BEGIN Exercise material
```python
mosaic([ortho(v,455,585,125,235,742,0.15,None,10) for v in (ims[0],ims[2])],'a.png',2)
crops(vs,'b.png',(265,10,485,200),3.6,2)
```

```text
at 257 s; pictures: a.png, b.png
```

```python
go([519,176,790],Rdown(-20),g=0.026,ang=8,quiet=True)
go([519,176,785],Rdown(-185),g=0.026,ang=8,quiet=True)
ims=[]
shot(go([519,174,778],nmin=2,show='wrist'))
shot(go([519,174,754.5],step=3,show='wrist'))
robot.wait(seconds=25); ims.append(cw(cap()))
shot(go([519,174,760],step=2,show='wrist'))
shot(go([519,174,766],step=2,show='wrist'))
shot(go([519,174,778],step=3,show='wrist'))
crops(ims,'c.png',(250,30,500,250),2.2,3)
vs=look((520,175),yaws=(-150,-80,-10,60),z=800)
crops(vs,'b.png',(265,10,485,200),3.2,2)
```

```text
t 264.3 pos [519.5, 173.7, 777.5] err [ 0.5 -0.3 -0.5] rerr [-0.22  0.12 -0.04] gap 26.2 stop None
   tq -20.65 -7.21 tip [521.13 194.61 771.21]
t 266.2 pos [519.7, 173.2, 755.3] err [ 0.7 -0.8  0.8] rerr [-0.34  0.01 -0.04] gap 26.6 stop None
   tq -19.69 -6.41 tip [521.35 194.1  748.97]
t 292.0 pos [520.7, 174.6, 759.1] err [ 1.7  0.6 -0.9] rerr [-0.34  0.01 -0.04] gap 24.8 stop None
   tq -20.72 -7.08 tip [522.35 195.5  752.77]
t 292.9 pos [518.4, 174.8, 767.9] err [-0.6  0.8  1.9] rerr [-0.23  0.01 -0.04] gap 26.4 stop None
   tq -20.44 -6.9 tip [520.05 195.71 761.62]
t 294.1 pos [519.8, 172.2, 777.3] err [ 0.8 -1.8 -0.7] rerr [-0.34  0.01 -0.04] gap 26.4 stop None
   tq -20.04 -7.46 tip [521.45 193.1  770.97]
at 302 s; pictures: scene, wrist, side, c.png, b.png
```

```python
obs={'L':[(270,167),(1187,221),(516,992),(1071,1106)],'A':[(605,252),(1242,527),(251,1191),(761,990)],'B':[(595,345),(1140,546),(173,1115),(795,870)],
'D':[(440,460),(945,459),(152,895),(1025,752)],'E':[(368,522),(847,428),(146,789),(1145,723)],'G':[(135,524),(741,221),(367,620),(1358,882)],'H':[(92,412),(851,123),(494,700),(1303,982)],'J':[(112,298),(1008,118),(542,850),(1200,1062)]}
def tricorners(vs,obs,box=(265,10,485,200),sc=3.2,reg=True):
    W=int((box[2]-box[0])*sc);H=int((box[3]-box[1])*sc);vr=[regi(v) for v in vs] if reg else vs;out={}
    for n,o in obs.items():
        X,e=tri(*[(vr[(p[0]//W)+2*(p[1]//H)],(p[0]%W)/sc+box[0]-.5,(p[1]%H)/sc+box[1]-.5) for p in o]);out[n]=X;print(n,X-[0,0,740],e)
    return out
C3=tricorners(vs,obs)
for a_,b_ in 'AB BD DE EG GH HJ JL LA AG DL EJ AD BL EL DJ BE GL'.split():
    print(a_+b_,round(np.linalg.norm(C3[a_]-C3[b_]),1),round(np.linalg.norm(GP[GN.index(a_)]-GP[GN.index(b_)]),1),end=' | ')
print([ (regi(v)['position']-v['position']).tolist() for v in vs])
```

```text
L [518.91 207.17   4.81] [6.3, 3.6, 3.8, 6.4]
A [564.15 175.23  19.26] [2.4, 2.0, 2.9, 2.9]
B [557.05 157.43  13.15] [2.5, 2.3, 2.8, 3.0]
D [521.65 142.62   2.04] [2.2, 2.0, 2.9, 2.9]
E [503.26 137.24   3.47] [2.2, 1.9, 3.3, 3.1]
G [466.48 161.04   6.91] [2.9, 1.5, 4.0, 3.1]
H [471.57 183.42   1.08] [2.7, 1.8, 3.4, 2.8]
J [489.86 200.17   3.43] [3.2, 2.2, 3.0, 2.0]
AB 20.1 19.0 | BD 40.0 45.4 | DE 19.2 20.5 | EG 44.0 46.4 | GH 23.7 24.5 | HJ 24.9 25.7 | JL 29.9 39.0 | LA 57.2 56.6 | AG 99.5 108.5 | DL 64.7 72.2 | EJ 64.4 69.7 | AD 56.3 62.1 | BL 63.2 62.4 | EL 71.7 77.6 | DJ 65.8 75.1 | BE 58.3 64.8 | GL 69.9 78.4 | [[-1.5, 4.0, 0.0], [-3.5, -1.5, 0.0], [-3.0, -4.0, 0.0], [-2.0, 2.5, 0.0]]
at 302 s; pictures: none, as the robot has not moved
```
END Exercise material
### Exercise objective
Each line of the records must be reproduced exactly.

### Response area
```python
mosaic([ortho(v,455,585,125,235,742,0.15,None,10) for v in (ims[0],ims[2])],'a.png',2)
crops(vs,'b.png',(265,10,485,200),3.6,2)
```

```text
at 257 s; pictures: a.png, b.png
```

```python
go([519,176,790],Rdown(-20),g=0.026,ang=8,quiet=True)
go([519,176,785],Rdown(-185),g=0.026,ang=8,quiet=True)
ims=[]
shot(go([519,174,778],nmin=2,show='wrist'))
shot(go([519,174,754.5],step=3,show='wrist'))
robot.wait(seconds=25); ims.append(cw(cap()))
shot(go([519,174,760],step=2,show='wrist'))
shot(go([519,174,766],step=2,show='wrist'))
shot(go([519,174,778],step=3,show='wrist'))
crops(ims,'c.png',(250,30,500,250),2.2,3)
vs=look((520,175),yaws=(-150,-80,-10,60),z=800)
crops(vs,'b.png',(265,10,485,200),3.2,2)
```

```text
t 264.3 pos [519.5, 173.7, 777.5] err [ 0.5 -0.3 -0.5] rerr [-0.22  0.12 -0.04] gap 26.2 stop None
   tq -20.65 -7.21 tip [521.13 194.61 771.21]
t 266.2 pos [519.7, 173.2, 755.3] err [ 0.7 -0.8  0.8] rerr [-0.34  0.01 -0.04] gap 26.6 stop None
   tq -19.69 -6.41 tip [521.35 194.1  748.97]
t 292.0 pos [520.7, 174.6, 759.1] err [ 1.7  0.6 -0.9] rerr [-0.34  0.01 -0.04] gap 24.8 stop None
   tq -20.72 -7.08 tip [522.35 195.5  752.77]
t 292.9 pos [518.4, 174.8, 767.9] err [-0.6  0.8  1.9] rerr [-0.23  0.01 -0.04] gap 26.4 stop None
   tq -20.44 -6.9 tip [520.05 195.71 761.62]
t 294.1 pos [519.8, 172.2, 777.3] err [ 0.8 -1.8 -0.7] rerr [-0.34  0.01 -0.04] gap 26.4 stop None
   tq -20.04 -7.46 tip [521.45 193.1  770.97]
at 302 s; pictures: scene, wrist, side, c.png, b.png
```

```python
obs={'L':[(270,167),(1187,221),(516,992),(1071,1106)],'A':[(605,252),(1242,527),(251,1191),(761,990)],'B':[(595,345),(1140,546),(173,1115),(795,870)],
'D':[(440,460),(945,459),(152,895),(1025,752)],'E':[(368,522),(847,428),(146,789),(1145,723)],'G':[(135,524),(741,221),(367,620),(1358,882)],'H':[(92,412),(851,123),(494,700),(1303,982)],'J':[(112,298),(1008,118),(542,850),(1200,1062)]}
def tricorners(vs,obs,box=(265,10,485,200),sc=3.2,reg=True):
    W=int((box[2]-box[0])*sc);H=int((box[3]-box[1])*sc);vr=[regi(v) for v in vs] if reg else vs;out={}
    for n,o in obs.items():
        X,e=tri(*[(vr[(p[0]//W)+2*(p[1]//H)],(p[0]%W)/sc+box[0]-.5,(p[1]%H)/sc+box[1]-.5) for p in o]);out[n]=X;print(n,X-[0,0,740],e)
    return out
C3=tricorners(vs,obs)
for a_,b_ in 'AB BD DE EG GH HJ JL LA AG DL EJ AD BL EL DJ BE GL'.split():
    print(a_+b_,round(np.linalg.norm(C3[a_]-C3[b_]),1),round(np.linalg.norm(GP[GN.index(a_)]-GP[GN.index(b_)]),1),end=' | ')
print([ (regi(v)['position']-v['position']).tolist() for v in vs])
```

```text
L [518.91 207.17   4.81] [6.3, 3.6, 3.8, 6.4]
A [564.15 175.23  19.26] [2.4, 2.0, 2.9, 2.9]
B [557.05 157.43  13.15] [2.5, 2.3, 2.8, 3.0]
D [521.65 142.62   2.04] [2.2, 2.0, 2.9, 2.9]
E [503.26 137.24   3.47] [2.2, 1.9, 3.3, 3.1]
G [466.48 161.04   6.91] [2.9, 1.5, 4.0, 3.1]
H [471.57 183.42   1.08] [2.7, 1.8, 3.4, 2.8]
J [489.86 200.17   3.43] [3.2, 2.2, 3.0, 2.0]
AB 20.1 19.0 | BD 40.0 45.4 | DE 19.2 20.5 | EG 44.0 46.4 | GH 23.7 24.5 | HJ 24.9 25.7 | JL 29.9 39.0 | LA 57.2 56.6 | AG 99.5 108.5 | DL 64.7 72.2 | EJ 64.4 69.7 | AD 56.3 62.1 | BL 63.2 62.4 | EL 71.7 77.6 | DJ 65.8 75.1 | BE 58.3 64.8 | GL 69.9 78.4 | [[-1.5, 4.0, 0.0], [-3.5, -1.5, 0.0], [-3.0, -4.0, 0.0], [-2.0, 2.5, 0.0]]
at 302 s; pictures: none, as the robot has not moved
```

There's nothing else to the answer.